Early on the Torah tells us insurrection against unjust law, more than merely permitted is forcefully demanded; indeed it is also source of supreme blessing. It seems Martin Luther King was right when he declared that “One has a moral responsibility to disobey unjust laws.”

But that is only part of the story. And that is why we need to be extremely careful before we extrapolate from these biblical instances a defense for the actions of the Baltimore protesters who rioted, looted, burned and destroyed in reaction to what they felt was the racism and injustice of the legal system.

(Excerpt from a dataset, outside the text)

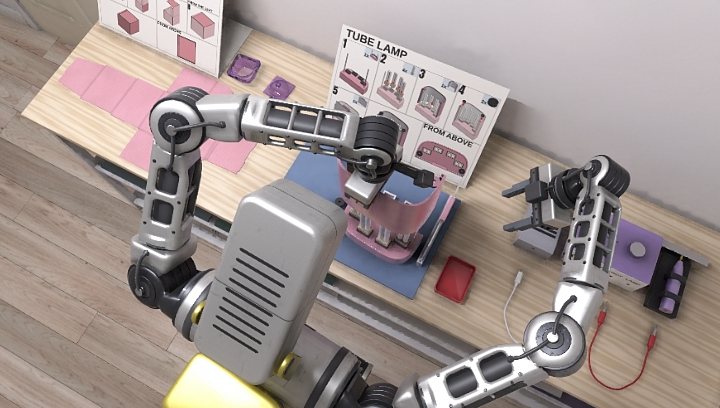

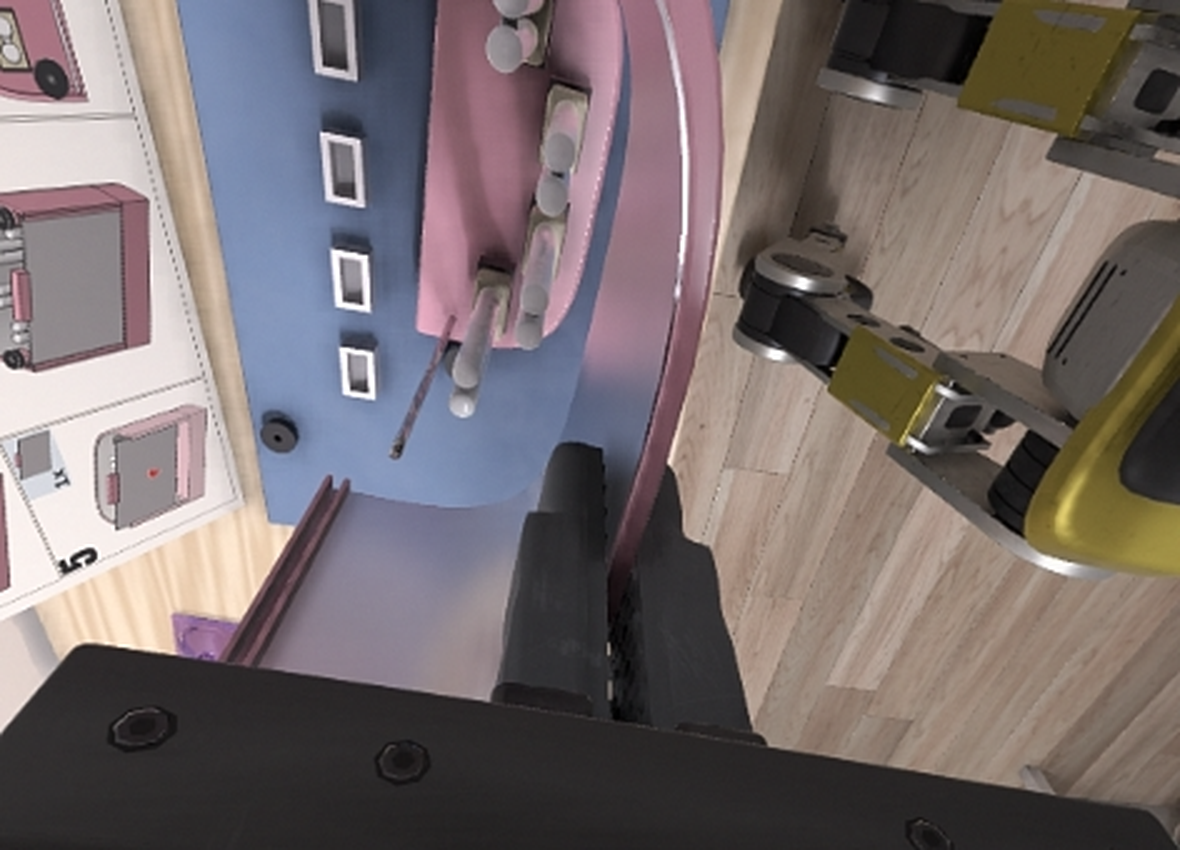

True, Judaism taught the world the concept of truth over power. Jewish history demonstrated that the rebuke of the prophet was more relevant than the edicts of an evil king. Jewish law stressed that we are meant to speak out against wrongs even if they are camouflaged under the rubric of governmental policy. Yet protest is not the same as violence, nor is justifiable civil disobedience the same as unjustifiable violation of moral and ethical behavior.

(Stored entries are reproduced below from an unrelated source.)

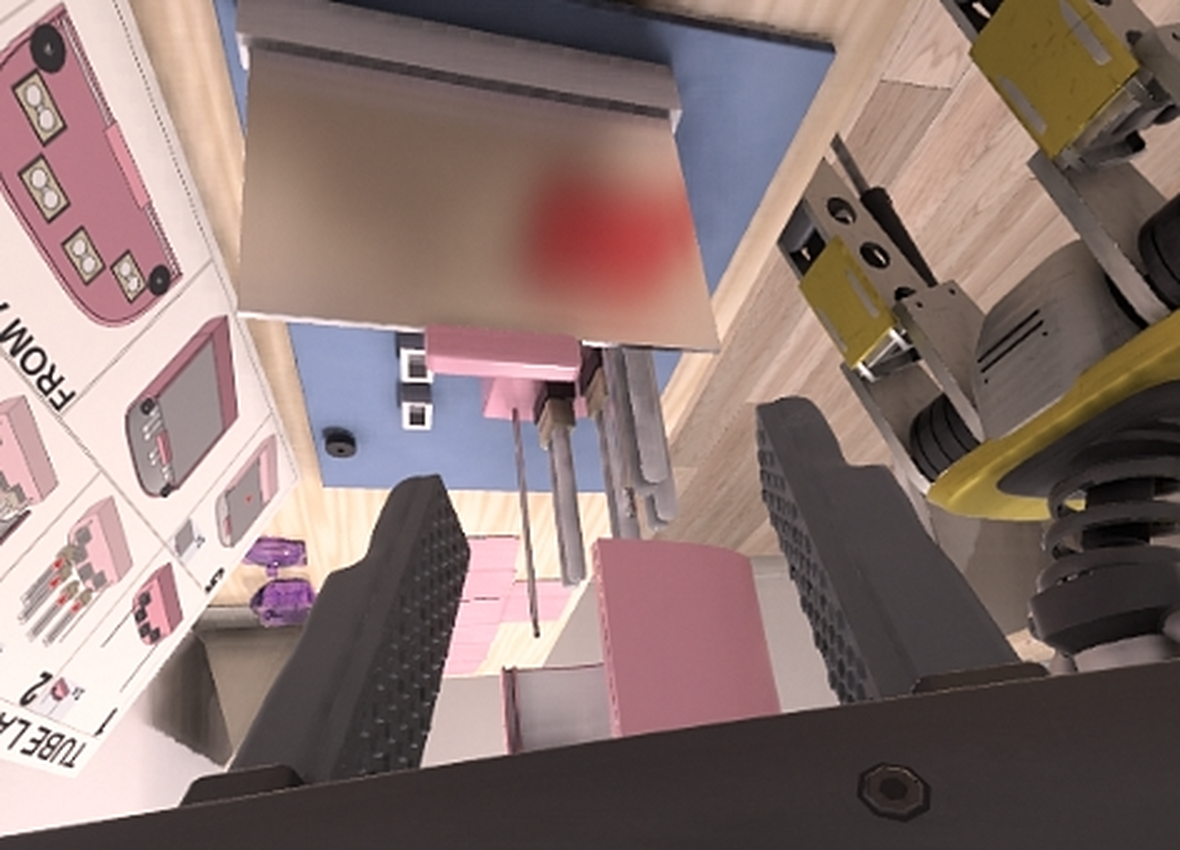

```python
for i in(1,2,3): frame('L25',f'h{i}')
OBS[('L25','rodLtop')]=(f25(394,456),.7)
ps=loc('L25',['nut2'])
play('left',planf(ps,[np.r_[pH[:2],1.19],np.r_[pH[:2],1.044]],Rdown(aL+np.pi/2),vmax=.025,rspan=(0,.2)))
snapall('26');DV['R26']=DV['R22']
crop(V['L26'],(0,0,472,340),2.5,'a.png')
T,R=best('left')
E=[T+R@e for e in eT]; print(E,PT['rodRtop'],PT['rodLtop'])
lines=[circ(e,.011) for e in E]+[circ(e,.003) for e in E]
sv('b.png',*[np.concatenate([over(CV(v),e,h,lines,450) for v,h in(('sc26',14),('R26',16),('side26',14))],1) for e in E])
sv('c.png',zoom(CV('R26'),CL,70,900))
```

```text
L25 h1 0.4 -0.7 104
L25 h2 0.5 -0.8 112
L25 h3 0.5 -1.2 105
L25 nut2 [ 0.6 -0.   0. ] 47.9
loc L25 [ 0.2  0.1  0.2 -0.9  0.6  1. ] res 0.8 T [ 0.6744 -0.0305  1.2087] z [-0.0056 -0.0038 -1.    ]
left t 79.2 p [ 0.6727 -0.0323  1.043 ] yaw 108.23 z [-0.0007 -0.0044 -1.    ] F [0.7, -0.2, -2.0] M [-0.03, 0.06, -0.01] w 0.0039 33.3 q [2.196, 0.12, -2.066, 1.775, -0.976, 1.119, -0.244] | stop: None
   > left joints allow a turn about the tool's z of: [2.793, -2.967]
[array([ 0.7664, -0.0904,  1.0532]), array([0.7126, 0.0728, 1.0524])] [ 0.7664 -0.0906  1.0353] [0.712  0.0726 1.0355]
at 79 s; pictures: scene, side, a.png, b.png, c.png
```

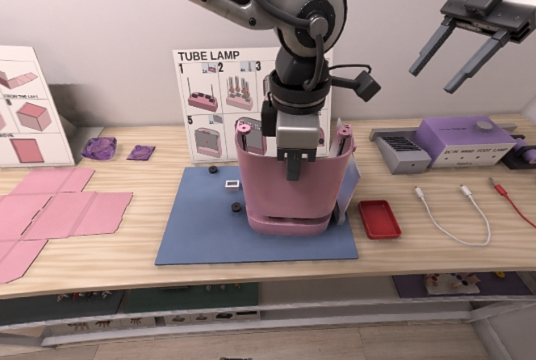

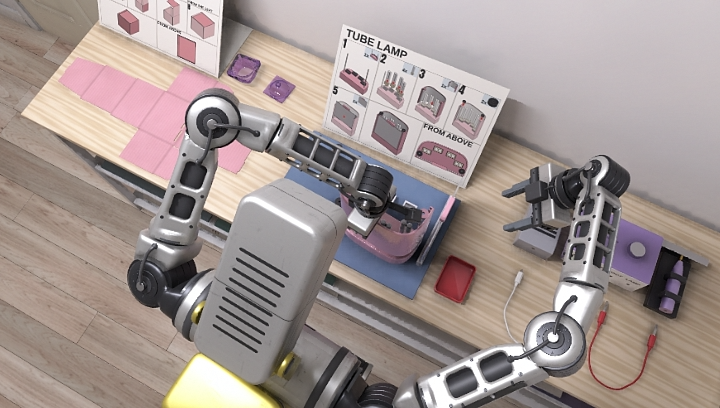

Nonviolent resistance doesn’t confuse justified grievances with unjustified actions.

I have no problem with those who publicized their concern with police brutality. I concur with those who feel it a moral obligation to speak out if they sincerely believe that Freddie Gray was brutalized and killed by improper police procedures. But I cannot see how that grants anyone permission to burn homes, to physically assault the police, to loot and to steal from businesses – many owned by African Americans – who bear no responsibility for the societal ills the protesters seek to redress.

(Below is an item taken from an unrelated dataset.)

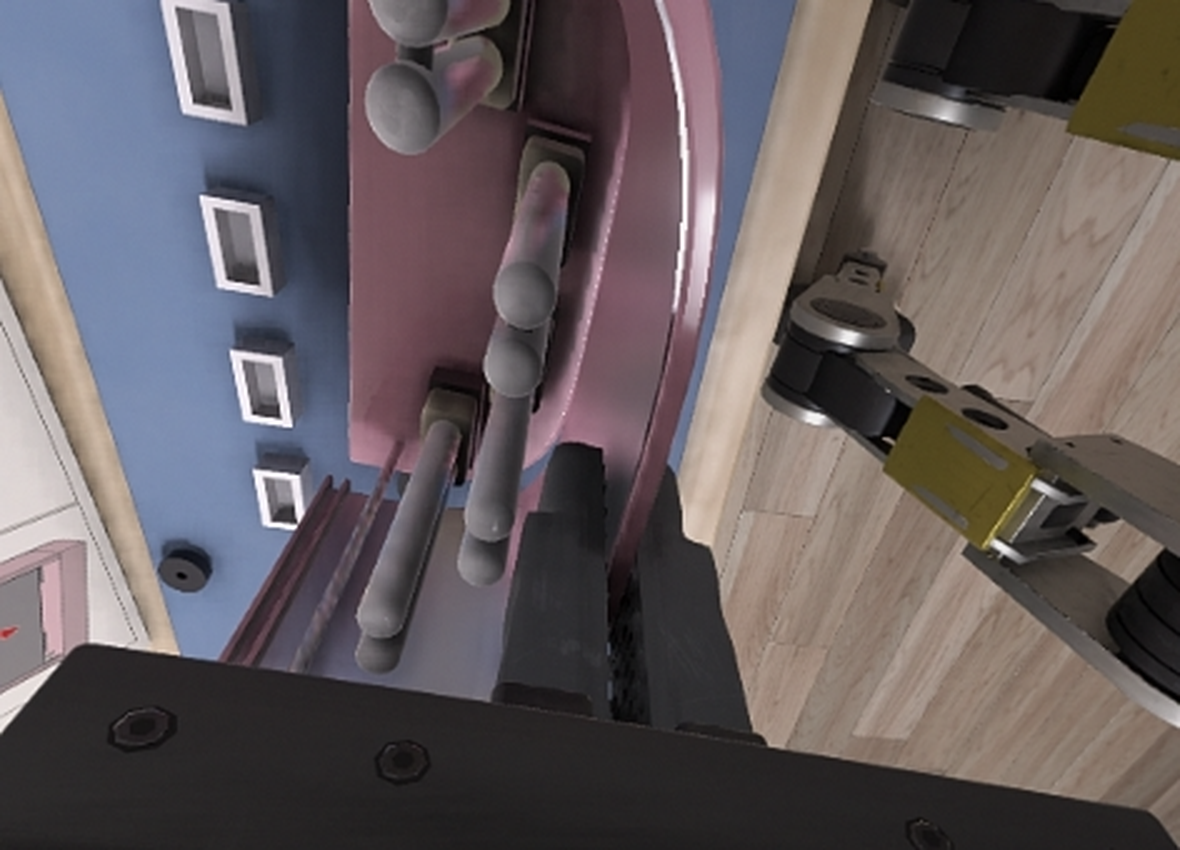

Nonviolent resistance was the reason the civil rights movement proved to be so successful. It merged a moral claim with obedience to a higher law. It did not confuse justified grievances with unjustified actions. It spoke of equal rights for all and did not contradict its goal with rationalizations for evil.

That was the real message of the Torah when it taught us to dream of changing the world with the immortal words, “Justice, justice shall you pursue” (Deuteronomy 16:20). Why, asked the Rabbis, is the word justice repeated twice in the verse? The answer goes to the heart of the biblical ideal for the achievement of a just and honorable universe. Only justice – by way of justice – is legitimate. The end does not justify the means. Seek the good – but do not embrace evil in order to achieve it.

That is the biblical message that now needs to be heard in Baltimore.